Retirement Benefits
In order to encourage retirement of aged employees, a pension plan should provide income that will be adequate to maintain the retired worker and his dependents on a standard of living reasonably consistent with that which he enjoyed during the years immediately prior to retirement. (This income will be supplemented, it is assumed, by Social Security benefits and other resources.) Pension planners generally translate this to mean a combined life income of 60% to 75% of the earnings of the five highest pay years for workers with 30 to 35 years of service.
Defined-Contribution Plan
Private pension plans basically use two types of retirement-benefit formulas. The first is the defined-contribution or money-purchase plan in which the contribution rate is fixed but the benefit is variable. Actuarial assumptions are not needed since the employer's contribution rate is based on a percentage of the employee's earnings as long as contributions are made, the plan is considered fully funded. Administration is simple since costs are fixed and ERISA imposes few restraints. The defined-contribution plan presents some problems for employees. Retirement benefits can only be estimated, and benefits may be inadequate if one enters the plan at an advanced age.
Defined-Benefit Plan
The most popular formula is called defined benefit. The retirement benefit may be a flat amount for all retirees or a specified function of earnings and service, or both. The employer's contribution is the actuarially determined amount necessary to provide the benefit. Examples include: a flat dollar amount for all eligible retirees, such as $275 per month; a flat percentage of annual earnings, such as 60 % of the final five-year average pay of $1,200, or $720 per month; or a percentage of earnings for each year of service, such as 2% of the career average for each credit year. Thirty years of service with career average earnings of $l,000 for example, would provide $600 per month.

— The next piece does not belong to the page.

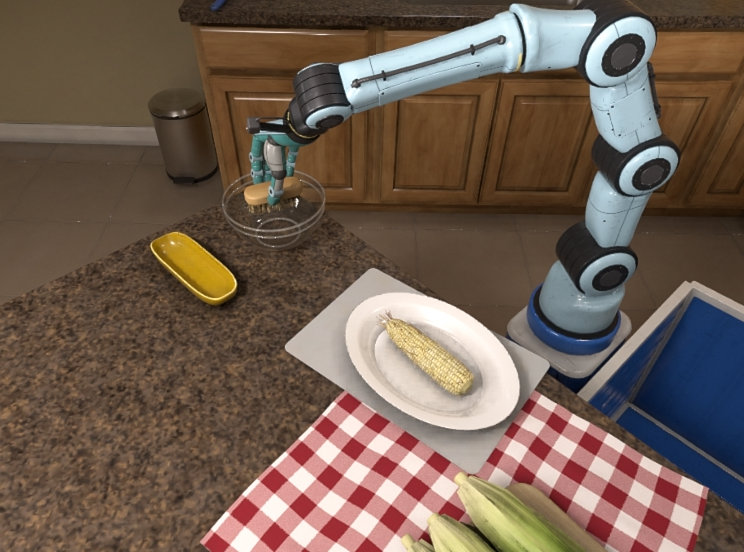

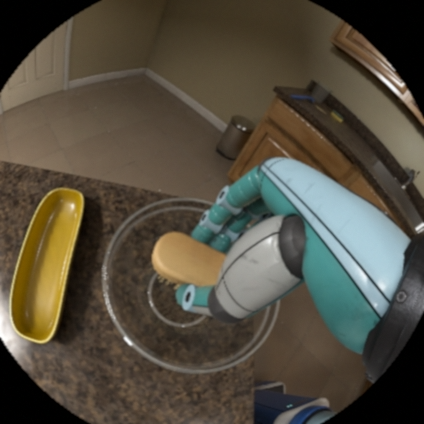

The defined-benefit provision is attractive to many employees since it clearly spells out the benefits they can expect to receive on retirement. For employers, however, the cost of benefits is not known until the final check is paid. The employer runs a certain risk, moreover in that costs will fluctuate as turnover, investment returns, and mortality rates vary unfavorably from the actuarial assumptions. Under both benefit formulas, ERISA limits either the employer's maximum contribution or minimum benefit.
For most individuals, retirement income will be derived from both Social Security and private pensions. Since the employer bears part of the cost of paying Social Security benefits, it follows that he might wish to allow for these assumed benefits in his pension plan. Pension formulas that consider Social Security payments are called integrated plans. According to federal regulations, however, integration must not discriminate in favor of stockholders, officers, and highly paid employees.
The Internal Revenue Service has approved two kinds of integrated plans: the offset and the excess plans. The offset approach is simply to deduct all or part of Social Security benefits from those that would otherwise be payable under the plan. The excess plan covers employees only if their annual earnings exceed a given amount- usually the Social Security' tax base. While this may appear to discriminate in favor of highly paid employees, IRS rules are so developed that the combined Social Security and plan benefits must produce a total retirement income that is a relatively equal percentage of compensation for all employees.